When operating in the range up to 200 W, the noise of the power supply is at a relatively low level (below the average). Such noise will be hardly noticeable against the background of typical background noise in the room during the daytime, especially when operating this power supply in systems that do not have any sound-noise optimization. In normal living conditions, most users rate devices with similar acoustic ergonomics as relatively quiet.
At a power of 300 W, the noise can be considered average for a residential area during the daytime. This level of noise is quite acceptable when working at a computer.
With a further increase in output power, the noise level increases markedly. At a load of 400 W, the noise of the power supply already exceeds the value of 40 dBA when placed on a desktop, that is, when the power supply is located in the near field in relation to the user. This noise level can be described as quite high.
At maximum power, the noise level was about 51 dBA. This noise level can be considered very high.
Thus, in terms of acoustic ergonomics, this model provides comfort with an output power within 300 watts.
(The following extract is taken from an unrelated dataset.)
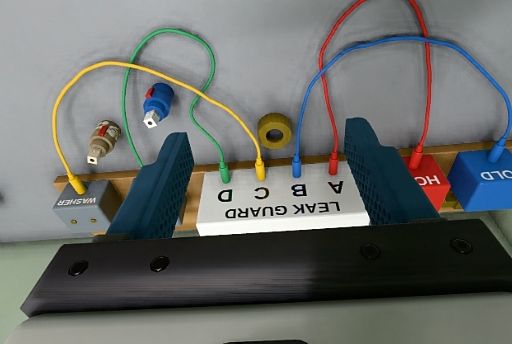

We also evaluate the noise level of the power supply electronics, since in some cases it is a source of unwanted overtones. This stage of testing is carried out by determining the difference between the noise level in our laboratory with the power supply on and off. If the obtained value is within 5 dBA, there are no deviations in the acoustic properties of the PSU. With a difference of more than 10 dBA, as a rule, there are certain defects that can be heard from a distance of about half a meter. At this stage of measurements, the sound level meter microphone is located at a distance of about 40 mm from the upper plane of the PSU, since it is very difficult to measure electronic noise at greater distances. The measurement is carried out in two modes: standby mode (STB, or Stand by) and when the PSU is working on the load, but with the fan forcedly stopped.
In standby mode, electronic noise is almost completely absent. In general, the noise of electronics can be considered low: the excess of background noise was no more than 2 dBA.
Consumer qualities
The consumer qualities of the EVGA 650 N1 are at an average level, if we consider the use of this model in a home system that uses typical components.
The acoustic ergonomics of the PSU is not the most outstanding, since at a load of more than 300 W it already makes quite noticeable noise. However, in the real world, components with this consumption will produce significant noise on their own. At the same time, in idle mode and low load (up to 200 W), the power supply is relatively quiet.
The length of the wires at the PSU is quite sufficient for modern mid-budget cases.
We note the high load capacity of the platform via the +12VDC channel, as well as a large number of connectors (to solve such a cost).
Results
The EVGA 650 N1 power supply allows you to use one powerful video card and a modern mid-budget platform with a total consumption of at least 400 W per channel + 12VDC. With a further increase in consumption on the +12VDC channel, the voltage deviation on the +5VDC channel increases, and the noise level also increases greatly.
This power supply is well suited for operation in modern systems, since it has a high practical load capacity through the +12VDC channel, and can also operate at maximum power without loss of performance.
Indeed, we have a budget product, but taking into account some nuances, it is quite suitable for use in low-power systems.